Таким образом, Уоррен всего за день организовал отъезд капитана. Он подошел к дому Пелагии в три часа ночи, легонько постучал с улицы в окно ее комнаты, и когда она, выпутавшись из объятий Корелли, открыла ставни, то увидела человека, содействия которого и искала, и страшилась.
– Ну, как оно? – спросил он, войдя в комнату через дверь, и добавил: – Калимера, кирья Пелагия. – Он очень официально пожал ей руку и что-то заметил относительно погоды.
Греческий язык Кролика Уоррена стал к тому времени цветисто-разговорным, но он по-прежнему говорил с безукоризненным акцентом британского аристократа, умудряясь превращать греческое «пойдем» в «на такси», что соответствовало его английскому слуху, составляло для него смысл и было понятно даже грекам. Поскольку его обычный диапазон прилагательных и наречий был непереводим, он по-прежнему перемежал свою речь английскими словами – «здоровский», «просто потрясно» и «абсолютно кошмарно», – эффект от которых скорее излишне дезориентировал, нежели оказывался бессмысленным.
– Кто это? – спросил Корелли, на мгновение испугавшись визита немцев.
Пелагия не ответила на вопрос.
– Кролико, это – итальянский солдат, и нам нужно вывезти его.

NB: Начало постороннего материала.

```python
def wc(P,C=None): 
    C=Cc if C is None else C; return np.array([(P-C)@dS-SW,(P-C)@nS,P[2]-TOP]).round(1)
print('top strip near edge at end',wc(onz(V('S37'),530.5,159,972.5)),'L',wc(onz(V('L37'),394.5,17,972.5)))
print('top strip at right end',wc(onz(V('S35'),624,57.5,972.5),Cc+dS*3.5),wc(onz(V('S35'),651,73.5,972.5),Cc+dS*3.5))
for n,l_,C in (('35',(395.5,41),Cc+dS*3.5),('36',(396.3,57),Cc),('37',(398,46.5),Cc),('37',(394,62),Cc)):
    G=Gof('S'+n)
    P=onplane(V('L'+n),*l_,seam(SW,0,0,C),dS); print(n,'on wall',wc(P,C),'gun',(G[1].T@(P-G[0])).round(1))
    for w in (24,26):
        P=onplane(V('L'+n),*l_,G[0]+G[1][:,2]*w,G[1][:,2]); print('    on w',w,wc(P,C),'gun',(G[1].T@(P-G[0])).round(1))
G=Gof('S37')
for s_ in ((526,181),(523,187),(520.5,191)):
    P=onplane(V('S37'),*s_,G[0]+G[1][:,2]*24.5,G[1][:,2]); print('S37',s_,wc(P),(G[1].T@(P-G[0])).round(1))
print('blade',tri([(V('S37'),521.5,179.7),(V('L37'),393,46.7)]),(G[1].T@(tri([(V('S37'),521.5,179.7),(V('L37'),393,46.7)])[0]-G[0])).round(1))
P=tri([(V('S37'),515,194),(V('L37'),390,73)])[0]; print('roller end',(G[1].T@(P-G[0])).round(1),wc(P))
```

Уоррен улыбнулся и протянул руку.
– Ave, [166] – сказал он, не имея возможности усовершенствовать свой итальянский так, как греческий. Корелли почувствовал, что его рука почти раздавлена; у него осталось преувеличенное представление о всеобщей силе британцев. Он не знал, что в Англии попытка переломать другому пальцы означала и мужественность, и дружелюбие. Его поразили также худоба и рост этого человека, а голубые и весьма нордические глаза неприятно напомнили немцев.
166
Приветствую (лат.).
Оказалось, что следующей ночью на Сицилию отправлялся каик, если не изменится погода, и посадить на борт капитана не составит никакого труда. «Хотя, может, придется прикончить парочку этих тухлых наглецов». Нужно лишь прийти в час ночи с прикрытой лампой к бухте и помигать ею в море в ответ на сигналы с лодки. Уоррен обещал быть на месте, заверив их, что «все пройдет как по маслу и закончится первоклассно, будет самое то».
61. Всякое расставание – предвкушение смерти
Перед рассветом Корелли не вернулся в «Casa Nostra», a, с согласия доктора, остался с Пелагией в доме. Раз уж это стало их последним днем вместе перед столь скорой разлукой, наверное, было бы по-людски позволить им рискнуть; во всяком случае, в своей крестьянской одежде и с великолепной бородой, сквозь которую еще виднелся синевато-багровый рубец поперек щеки, Корелли выглядел совершенным греком. Тем более, что говорил он теперь по-гречески достаточно хорошо, чтобы обмануть немца, не знающего языка совсем, и даже шлепал рукой по тыльной стороне ладони, чтобы указать на чью-либо глупость, и запрокидывал голову, прищелкивая языком, чтобы выказать несогласие. Иногда он видел сны на греческом, и это сильно расстраивало его спящую душу, поскольку неизбежно замедляло ход повествования в снах. Капитан обнаружил, что при разговоре на этом языке он превращается в другую личность – иную, чем та, когда он говорил по-итальянски. Он ощущал в себе более свирепого человека, по необъяснимой причине не имевшей никакого отношения к бороде, – гораздо более волосатого.